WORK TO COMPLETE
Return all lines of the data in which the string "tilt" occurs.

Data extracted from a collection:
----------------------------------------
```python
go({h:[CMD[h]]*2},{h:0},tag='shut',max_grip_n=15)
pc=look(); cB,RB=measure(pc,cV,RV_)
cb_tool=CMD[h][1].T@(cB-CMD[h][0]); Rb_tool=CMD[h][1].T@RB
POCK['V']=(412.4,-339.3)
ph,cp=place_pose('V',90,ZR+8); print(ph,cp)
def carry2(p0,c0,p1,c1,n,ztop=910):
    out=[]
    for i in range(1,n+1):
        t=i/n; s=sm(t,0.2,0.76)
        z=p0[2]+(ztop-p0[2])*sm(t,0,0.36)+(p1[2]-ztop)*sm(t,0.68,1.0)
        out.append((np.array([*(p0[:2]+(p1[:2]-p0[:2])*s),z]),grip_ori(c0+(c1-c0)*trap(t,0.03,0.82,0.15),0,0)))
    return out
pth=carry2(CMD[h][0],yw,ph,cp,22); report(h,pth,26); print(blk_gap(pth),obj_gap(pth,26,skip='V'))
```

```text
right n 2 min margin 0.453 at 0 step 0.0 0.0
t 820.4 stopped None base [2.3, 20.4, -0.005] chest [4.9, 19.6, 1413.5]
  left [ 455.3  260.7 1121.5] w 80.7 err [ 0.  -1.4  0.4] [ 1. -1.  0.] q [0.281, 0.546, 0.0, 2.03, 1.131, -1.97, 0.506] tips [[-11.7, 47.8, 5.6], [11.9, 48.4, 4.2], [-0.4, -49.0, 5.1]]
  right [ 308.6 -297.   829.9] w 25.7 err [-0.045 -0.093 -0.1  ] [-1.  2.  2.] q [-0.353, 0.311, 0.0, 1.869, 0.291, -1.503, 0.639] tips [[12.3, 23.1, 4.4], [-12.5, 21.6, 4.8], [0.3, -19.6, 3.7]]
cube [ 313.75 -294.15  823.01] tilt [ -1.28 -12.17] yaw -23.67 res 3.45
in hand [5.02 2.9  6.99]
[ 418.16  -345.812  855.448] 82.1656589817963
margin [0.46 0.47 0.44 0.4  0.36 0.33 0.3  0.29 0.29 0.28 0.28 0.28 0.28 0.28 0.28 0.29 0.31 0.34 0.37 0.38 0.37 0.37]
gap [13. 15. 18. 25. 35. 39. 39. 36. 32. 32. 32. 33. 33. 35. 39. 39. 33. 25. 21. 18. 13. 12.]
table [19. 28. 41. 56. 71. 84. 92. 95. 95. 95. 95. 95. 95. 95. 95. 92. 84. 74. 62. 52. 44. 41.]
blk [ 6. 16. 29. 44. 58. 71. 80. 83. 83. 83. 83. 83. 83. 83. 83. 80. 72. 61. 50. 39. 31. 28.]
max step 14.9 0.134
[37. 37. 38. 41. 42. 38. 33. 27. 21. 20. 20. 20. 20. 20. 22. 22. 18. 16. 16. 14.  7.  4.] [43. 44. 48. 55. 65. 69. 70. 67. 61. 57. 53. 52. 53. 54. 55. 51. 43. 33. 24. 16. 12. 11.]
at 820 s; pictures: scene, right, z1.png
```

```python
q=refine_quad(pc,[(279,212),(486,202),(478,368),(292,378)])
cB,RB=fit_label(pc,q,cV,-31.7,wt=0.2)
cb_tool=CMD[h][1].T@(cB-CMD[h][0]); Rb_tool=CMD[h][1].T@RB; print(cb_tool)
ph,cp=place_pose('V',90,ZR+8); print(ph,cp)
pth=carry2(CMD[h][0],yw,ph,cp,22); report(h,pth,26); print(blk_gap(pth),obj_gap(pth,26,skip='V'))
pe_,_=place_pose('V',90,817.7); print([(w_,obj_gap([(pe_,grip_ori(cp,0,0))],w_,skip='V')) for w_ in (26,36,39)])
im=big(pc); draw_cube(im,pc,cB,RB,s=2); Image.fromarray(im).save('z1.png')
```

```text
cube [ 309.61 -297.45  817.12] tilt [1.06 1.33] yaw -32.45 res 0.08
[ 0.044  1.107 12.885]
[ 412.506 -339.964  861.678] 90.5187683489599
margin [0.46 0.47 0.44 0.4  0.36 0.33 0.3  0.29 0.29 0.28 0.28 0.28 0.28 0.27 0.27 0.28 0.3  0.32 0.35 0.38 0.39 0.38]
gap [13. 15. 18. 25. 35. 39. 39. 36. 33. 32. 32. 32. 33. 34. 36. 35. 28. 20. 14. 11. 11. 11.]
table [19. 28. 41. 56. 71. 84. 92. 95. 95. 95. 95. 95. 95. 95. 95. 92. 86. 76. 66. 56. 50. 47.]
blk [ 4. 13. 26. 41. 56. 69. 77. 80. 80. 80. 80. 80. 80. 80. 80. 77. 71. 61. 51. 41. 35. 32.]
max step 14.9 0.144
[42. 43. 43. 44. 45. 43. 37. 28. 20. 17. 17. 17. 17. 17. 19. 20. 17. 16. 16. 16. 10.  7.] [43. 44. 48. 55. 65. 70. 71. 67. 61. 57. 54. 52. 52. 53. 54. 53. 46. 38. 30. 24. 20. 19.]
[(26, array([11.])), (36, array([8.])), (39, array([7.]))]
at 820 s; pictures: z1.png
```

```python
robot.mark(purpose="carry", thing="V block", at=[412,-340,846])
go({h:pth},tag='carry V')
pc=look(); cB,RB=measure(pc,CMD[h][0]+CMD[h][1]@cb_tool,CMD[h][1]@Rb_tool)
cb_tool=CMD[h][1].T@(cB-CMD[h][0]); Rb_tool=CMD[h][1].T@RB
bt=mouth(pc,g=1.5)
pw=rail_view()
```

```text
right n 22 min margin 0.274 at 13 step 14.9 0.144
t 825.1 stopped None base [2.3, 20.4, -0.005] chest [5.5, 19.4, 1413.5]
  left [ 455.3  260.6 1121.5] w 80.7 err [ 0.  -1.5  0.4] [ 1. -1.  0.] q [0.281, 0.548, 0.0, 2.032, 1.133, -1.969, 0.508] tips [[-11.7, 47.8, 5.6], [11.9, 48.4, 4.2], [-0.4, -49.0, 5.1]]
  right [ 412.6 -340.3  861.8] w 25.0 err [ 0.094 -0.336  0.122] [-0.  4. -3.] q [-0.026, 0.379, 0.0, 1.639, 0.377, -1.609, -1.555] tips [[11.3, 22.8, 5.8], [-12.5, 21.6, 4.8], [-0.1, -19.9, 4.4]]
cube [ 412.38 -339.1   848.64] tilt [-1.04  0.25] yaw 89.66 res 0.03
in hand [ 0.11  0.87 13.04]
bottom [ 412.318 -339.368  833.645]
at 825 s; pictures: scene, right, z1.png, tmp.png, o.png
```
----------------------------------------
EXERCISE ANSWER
cube [ 313.75 -294.15  823.01] tilt [ -1.28 -12.17] yaw -23.67 res 3.45
cube [ 309.61 -297.45  817.12] tilt [1.06 1.33] yaw -32.45 res 0.08
cube [ 412.38 -339.1   848.64] tilt [-1.04  0.25] yaw 89.66 res 0.03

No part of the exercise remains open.